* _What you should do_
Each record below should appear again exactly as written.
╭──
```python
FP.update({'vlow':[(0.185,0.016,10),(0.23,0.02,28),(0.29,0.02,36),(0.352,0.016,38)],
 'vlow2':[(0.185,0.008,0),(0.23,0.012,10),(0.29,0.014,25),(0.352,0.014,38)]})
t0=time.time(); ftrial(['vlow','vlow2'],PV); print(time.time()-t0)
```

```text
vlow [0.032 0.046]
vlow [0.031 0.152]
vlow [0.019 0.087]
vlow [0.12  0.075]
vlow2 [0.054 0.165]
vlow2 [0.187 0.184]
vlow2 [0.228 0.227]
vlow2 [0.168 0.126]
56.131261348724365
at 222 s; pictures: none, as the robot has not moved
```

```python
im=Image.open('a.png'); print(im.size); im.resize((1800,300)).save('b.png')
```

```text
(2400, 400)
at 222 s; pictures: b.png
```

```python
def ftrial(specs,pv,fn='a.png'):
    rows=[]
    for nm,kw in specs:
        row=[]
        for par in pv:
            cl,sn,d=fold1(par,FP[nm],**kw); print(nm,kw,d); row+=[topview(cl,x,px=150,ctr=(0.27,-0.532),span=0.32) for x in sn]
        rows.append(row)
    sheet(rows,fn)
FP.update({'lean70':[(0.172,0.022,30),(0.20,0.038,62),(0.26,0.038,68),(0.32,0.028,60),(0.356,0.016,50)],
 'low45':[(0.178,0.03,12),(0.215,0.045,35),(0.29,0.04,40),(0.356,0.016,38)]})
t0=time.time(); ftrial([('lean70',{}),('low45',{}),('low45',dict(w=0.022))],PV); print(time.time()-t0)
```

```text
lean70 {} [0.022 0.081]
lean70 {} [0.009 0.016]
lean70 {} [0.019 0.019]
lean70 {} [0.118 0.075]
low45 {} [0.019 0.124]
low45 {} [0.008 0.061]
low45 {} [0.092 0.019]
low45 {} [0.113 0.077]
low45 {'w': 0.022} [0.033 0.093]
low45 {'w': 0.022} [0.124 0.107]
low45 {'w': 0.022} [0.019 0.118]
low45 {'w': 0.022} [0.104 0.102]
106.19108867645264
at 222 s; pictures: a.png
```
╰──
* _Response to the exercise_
```python
FP.update({'vlow':[(0.185,0.016,10),(0.23,0.02,28),(0.29,0.02,36),(0.352,0.016,38)],
 'vlow2':[(0.185,0.008,0),(0.23,0.012,10),(0.29,0.014,25),(0.352,0.014,38)]})
t0=time.time(); ftrial(['vlow','vlow2'],PV); print(time.time()-t0)
```

```text
vlow [0.032 0.046]
vlow [0.031 0.152]
vlow [0.019 0.087]
vlow [0.12  0.075]
vlow2 [0.054 0.165]
vlow2 [0.187 0.184]
vlow2 [0.228 0.227]
vlow2 [0.168 0.126]
56.131261348724365
at 222 s; pictures: none, as the robot has not moved
```

```python
im=Image.open('a.png'); print(im.size); im.resize((1800,300)).save('b.png')
```

```text
(2400, 400)
at 222 s; pictures: b.png
```

```python
def ftrial(specs,pv,fn='a.png'):
    rows=[]
    for nm,kw in specs:
        row=[]
        for par in pv:
            cl,sn,d=fold1(par,FP[nm],**kw); print(nm,kw,d); row+=[topview(cl,x,px=150,ctr=(0.27,-0.532),span=0.32) for x in sn]
        rows.append(row)
    sheet(rows,fn)
FP.update({'lean70':[(0.172,0.022,30),(0.20,0.038,62),(0.26,0.038,68),(0.32,0.028,60),(0.356,0.016,50)],
 'low45':[(0.178,0.03,12),(0.215,0.045,35),(0.29,0.04,40),(0.356,0.016,38)]})
t0=time.time(); ftrial([('lean70',{}),('low45',{}),('low45',dict(w=0.022))],PV); print(time.time()-t0)
```

```text
lean70 {} [0.022 0.081]
lean70 {} [0.009 0.016]
lean70 {} [0.019 0.019]
lean70 {} [0.118 0.075]
low45 {} [0.019 0.124]
low45 {} [0.008 0.061]
low45 {} [0.092 0.019]
low45 {} [0.113 0.077]
low45 {'w': 0.022} [0.033 0.093]
low45 {'w': 0.022} [0.124 0.107]
low45 {'w': 0.022} [0.019 0.118]
low45 {'w': 0.022} [0.104 0.102]
106.19108867645264
at 222 s; pictures: a.png
```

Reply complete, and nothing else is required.